A exposição/instalação “Mitos, Danças e Rituais Indígenas”, rea-


lizada no Museu do Estado de Pernambuco entre abril e julho de 2010,
nos fornece pistas para problematizar a pesquisa antropológica e a
curadoria compartilhada em acervos etnográficos que são traduzidos
em uma exposição. Ao se fazer esta exposição/instalação, buscous-se um
recorte no qual a música, a dança e as fotografias estivessem presentes
dando vida aos objetos etnográficos, mostrando a relação dos povos
indígenas com práticas ritualisticas, inclusive práticas de pajelanças
usadas na atualidade nas comunidades indígenas.
Para esta exposição/instalação, foram selecionados os objetos de uso
de pajés e terapeutas tradicionais que pudessem interagir com a música e
com as imagens presentes do mesmo acervo. Neste contexto, utilizou-se
as fotografias realizadas tanto por Curt Nimuendajú quanto por Carlos
Estevão sobre as danças rituais, como o Toré, e imagens em que os índios
estão usando a bebida preparada para uso cerimonial, como os chás de
Jurema. Isto só foi possível devido à pesquisa antropológica feita com
os representantes indígenas que estiveram no museu apresentando suas
narrativas e a documentação existente sobre esses objetos da coleção.

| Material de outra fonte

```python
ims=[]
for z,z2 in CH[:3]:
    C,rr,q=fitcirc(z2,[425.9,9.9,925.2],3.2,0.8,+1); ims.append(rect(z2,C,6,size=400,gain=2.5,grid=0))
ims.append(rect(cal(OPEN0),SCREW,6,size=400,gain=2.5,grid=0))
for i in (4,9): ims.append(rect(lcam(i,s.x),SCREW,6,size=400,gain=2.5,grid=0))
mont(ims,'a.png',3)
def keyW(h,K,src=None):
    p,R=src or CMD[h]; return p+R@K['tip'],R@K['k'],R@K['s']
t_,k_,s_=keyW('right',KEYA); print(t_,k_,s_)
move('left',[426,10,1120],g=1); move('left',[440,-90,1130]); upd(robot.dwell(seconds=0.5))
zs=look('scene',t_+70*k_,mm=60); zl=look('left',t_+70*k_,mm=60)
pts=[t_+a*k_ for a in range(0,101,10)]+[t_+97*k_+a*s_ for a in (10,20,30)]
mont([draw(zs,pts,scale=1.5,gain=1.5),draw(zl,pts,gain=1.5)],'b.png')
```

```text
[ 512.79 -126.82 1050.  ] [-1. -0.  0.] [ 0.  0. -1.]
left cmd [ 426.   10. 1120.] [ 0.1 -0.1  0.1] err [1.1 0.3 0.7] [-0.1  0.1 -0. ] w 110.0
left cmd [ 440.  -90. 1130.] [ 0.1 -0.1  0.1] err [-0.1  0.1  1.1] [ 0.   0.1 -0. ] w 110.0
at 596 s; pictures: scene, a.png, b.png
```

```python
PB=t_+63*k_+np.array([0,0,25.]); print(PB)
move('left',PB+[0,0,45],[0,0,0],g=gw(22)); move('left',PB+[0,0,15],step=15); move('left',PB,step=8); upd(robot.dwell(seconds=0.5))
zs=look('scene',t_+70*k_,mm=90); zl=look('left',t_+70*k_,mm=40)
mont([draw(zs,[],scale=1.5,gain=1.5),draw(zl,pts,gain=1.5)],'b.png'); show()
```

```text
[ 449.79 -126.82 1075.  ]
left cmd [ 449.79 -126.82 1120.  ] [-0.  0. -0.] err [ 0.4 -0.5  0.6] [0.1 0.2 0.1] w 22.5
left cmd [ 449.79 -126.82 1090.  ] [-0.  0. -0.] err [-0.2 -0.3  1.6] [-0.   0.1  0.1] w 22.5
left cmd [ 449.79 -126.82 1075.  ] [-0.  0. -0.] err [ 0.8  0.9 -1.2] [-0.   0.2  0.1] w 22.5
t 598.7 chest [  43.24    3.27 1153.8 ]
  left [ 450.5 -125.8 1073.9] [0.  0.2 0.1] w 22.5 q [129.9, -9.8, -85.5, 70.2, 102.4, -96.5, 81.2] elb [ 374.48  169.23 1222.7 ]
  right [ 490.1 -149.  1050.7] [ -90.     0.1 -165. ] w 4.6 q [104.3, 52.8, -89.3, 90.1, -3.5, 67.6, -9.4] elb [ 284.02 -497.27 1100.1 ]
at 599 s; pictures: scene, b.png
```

Mostrar esses objetos da coleção, que têm uma relação bem especifica
com as práticas xamânicas atuais, foi uma tentativa de representar os
povos indígenas que estão vivendo hoje em dia em seus espaços terri-
toriais com objetos similares a esses coletados dezenas de anos atrás,
e que estão em profunda consonância com as práticas tradicionais de
cura realizadas no presente. Foi marcante o resultado da interação com
os índios que compareceram às sessões de preparação da exposição/
instalação para organizar a narrativa expográfica com esse recorte, em
uma coleção imensa com inúmeros objetos.
No processo de curadoria compartilhada, verificou-se que os búzios
dos Fulni-ô (instrumento musical – uma espécie de trompete de madeira
oca) da coleção estavam completamente deteriorados, não indicavam a
atualidade de um búzio, e não mais podiam ecoar qualquer tom musical.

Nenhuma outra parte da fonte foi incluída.